После это мы все были готовы к деловому и содержательному разговору, но нам пришлось еще раз подождать, пока отец Александр не прочтет все надлежащие молитвы и не воззовет к благосклонности Небесного Отца. Как я понимаю, в этот момент наше заседание увеличилось еще на одного участника, ибо Творец Всего Сущего хоть одним ухом, но все равно слушал наш разговор с воеводой и его спутниками, без помощи которых наша затея против Батыева нашествия лишалась большей части своего смысла. Как говорил Серегин: «местные русичи должны сами объединиться против внешних и внутренних врагов, а мы должны их в этом только подстраховать от уничтожения – и не более того. Воевать вместо них с татарами, немцами, шведами и прочей Литвой бессмысленно и контрпродуктивно.»

– Итак, – сказал Серегин, едва молитва была закончена и все, перекрестившись, сели на свои места, – приступим, товарищи. Сразу должен сказать, что, по данным нашей разведки, в настоящий момент авангард основных сил Батыя по руслу реки Оки как раз приближается к Рязани, где их ждет большой и очень неприятный сюрприз. Туда же с полпути до Борисова-Глебова повернул и тумен Шейбани-хана, понесший на лесных тропах большие потери от действий наших летучих отрядов, отчего ему так и не удалось набрать полонян, необходимых для осады и штурма Рязани. Тумен Батыева темника Бурундая, который должен был разорить город Ижеславец с округой, нашел этот городок уже сожженным самими жителями – взрослые мужчины вооружились и ушли в леса, а женщины, дети, старики, монахи и монашки нашли временное убежище в наших краях…

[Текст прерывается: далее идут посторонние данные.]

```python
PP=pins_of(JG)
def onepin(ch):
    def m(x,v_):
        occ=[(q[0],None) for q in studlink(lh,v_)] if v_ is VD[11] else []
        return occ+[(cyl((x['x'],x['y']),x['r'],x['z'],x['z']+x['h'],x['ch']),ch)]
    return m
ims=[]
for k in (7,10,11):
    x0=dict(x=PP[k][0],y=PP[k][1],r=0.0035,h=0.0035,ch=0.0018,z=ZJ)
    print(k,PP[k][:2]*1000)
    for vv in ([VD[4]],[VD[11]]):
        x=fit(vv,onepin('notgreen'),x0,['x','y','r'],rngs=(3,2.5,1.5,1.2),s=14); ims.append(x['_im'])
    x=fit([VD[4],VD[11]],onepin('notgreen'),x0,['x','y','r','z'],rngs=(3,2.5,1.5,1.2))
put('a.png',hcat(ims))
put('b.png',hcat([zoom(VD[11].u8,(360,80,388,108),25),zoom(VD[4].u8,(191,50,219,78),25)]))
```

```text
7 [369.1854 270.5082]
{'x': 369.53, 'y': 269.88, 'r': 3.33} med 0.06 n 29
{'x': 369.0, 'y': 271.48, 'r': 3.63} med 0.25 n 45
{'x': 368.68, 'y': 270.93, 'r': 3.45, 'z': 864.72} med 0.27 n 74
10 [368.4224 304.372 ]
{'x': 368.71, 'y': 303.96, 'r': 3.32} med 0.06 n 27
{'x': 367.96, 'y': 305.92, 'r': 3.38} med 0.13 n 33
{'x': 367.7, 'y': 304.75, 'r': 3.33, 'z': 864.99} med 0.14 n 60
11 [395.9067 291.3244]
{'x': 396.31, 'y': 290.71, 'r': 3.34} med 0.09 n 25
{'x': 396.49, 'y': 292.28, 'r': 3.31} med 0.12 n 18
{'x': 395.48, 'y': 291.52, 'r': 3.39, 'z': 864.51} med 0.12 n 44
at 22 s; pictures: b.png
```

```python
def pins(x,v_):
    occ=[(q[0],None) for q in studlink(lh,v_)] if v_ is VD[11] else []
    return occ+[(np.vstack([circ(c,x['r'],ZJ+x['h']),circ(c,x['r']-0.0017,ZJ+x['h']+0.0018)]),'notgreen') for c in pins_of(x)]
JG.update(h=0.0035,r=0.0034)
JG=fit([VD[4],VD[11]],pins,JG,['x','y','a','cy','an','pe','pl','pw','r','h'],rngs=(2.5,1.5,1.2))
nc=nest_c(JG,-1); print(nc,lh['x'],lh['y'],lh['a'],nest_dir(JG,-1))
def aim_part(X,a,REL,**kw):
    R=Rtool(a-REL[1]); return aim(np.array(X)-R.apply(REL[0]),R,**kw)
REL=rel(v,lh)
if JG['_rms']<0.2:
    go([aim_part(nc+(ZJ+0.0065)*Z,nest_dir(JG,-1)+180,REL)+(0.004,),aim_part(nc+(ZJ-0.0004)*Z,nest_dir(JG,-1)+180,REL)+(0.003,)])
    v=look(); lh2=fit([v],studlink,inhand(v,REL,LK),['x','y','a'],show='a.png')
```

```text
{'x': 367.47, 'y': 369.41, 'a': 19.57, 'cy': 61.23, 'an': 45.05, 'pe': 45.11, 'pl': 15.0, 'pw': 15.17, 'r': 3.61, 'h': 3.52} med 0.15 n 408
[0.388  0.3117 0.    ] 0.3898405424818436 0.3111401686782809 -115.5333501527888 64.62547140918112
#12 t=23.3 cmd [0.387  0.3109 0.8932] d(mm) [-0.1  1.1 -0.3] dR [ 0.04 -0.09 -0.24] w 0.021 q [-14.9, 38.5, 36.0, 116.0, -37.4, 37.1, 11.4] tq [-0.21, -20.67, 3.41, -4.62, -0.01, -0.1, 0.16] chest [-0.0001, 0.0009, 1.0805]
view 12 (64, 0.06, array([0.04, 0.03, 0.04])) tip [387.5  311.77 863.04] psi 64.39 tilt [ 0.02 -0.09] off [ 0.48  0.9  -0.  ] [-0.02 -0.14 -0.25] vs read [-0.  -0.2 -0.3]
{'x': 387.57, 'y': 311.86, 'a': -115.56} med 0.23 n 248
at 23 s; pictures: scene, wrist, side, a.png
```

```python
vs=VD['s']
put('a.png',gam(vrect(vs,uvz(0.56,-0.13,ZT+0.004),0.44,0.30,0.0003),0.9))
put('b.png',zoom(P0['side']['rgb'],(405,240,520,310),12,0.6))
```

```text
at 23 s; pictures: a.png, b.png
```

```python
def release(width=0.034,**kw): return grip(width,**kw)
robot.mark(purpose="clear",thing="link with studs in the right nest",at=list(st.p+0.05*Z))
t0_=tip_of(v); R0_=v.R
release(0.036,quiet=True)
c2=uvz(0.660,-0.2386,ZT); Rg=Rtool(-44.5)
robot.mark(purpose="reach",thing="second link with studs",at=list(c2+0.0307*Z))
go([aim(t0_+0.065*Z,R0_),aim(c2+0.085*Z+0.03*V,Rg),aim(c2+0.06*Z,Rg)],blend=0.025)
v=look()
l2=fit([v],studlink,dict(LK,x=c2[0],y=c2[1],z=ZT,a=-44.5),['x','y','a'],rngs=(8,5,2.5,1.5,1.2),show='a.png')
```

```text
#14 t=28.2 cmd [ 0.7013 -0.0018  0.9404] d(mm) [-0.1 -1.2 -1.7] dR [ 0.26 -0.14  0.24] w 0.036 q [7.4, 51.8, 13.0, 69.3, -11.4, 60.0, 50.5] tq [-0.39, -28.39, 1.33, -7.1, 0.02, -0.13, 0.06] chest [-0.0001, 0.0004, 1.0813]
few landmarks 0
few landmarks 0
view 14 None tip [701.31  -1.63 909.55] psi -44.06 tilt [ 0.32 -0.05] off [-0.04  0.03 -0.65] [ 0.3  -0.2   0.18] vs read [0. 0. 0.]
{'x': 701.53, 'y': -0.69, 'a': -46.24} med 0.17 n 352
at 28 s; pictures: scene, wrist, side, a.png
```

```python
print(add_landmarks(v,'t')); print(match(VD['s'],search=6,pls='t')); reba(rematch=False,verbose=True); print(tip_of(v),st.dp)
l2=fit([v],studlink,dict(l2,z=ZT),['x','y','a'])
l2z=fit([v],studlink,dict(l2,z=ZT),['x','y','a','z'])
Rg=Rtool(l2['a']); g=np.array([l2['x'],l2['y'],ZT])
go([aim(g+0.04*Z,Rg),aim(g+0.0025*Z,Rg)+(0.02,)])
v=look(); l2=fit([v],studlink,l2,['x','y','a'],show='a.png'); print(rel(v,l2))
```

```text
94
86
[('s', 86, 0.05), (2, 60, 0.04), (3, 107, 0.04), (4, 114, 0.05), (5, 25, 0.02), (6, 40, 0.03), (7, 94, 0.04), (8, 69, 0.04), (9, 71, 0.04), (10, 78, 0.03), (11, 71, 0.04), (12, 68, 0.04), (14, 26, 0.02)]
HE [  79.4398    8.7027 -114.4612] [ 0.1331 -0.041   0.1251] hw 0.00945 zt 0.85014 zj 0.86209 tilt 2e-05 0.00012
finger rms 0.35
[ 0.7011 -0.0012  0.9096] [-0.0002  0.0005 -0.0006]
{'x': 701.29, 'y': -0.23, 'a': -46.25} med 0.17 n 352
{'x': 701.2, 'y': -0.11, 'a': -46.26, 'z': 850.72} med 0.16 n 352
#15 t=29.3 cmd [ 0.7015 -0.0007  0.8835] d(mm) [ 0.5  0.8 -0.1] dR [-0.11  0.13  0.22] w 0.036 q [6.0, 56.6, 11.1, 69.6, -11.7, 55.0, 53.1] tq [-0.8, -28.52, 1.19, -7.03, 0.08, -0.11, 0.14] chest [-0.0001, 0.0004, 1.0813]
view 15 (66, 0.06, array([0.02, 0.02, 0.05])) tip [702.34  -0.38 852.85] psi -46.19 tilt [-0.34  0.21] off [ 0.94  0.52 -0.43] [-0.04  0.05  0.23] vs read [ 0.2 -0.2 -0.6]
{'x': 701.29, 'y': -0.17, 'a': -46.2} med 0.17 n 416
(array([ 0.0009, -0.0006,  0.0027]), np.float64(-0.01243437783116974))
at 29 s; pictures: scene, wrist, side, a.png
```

На какое-то время наступила тишина, потом Евпатий Коловрат, прокашлявшись в бороду, произнес:

– Князь наш рязанский Юрий Игоревич просил меня искать союза против проклятого Батыги у князя черниговского Михаила Всеволодовича, но надсмехнулся надо мной Черниговский князь и повелел гнать взашей, промолвив, что это за то, что наши с ихними на Калку[20 - Битва на Калке между объединенными дружинами части русских князей, их союзниками половцами и монгольскими туменами Субэдея и Джебэ состоялась в 1223 году и русско-половецкое войско потерпело в нем сокрушительное поражение из-за несогласованности действий между князьями и неистребимой трусости половцев, бросившихся в бегство в самый критический момент битвы. Известно, что плененные в этой битве русские дружинники и князья были уложены на землю, а поверх них были настелены доски, на которых уселись пировать монголы – и все пленные к концу это пира, как писали летописи, «издохаша». Именно поэтому Серегин дал приказ не брать в плен татар и монгол мужского пола, которые в состоянии держать в руках оружие.] не ходили. Ты же, княже Серегин, дал рязанцам помощь, даже когда тебя об этом не просили. Благодарствую тебя за тех рязанских жителей, что уже были спасены твоими воями от ярости поганых агарян. Благодарствую тебя за старых, за малых, за сирых и недужных, монасей и монашек – за всех, кто не может по возрасту или обету брать в руки оружие…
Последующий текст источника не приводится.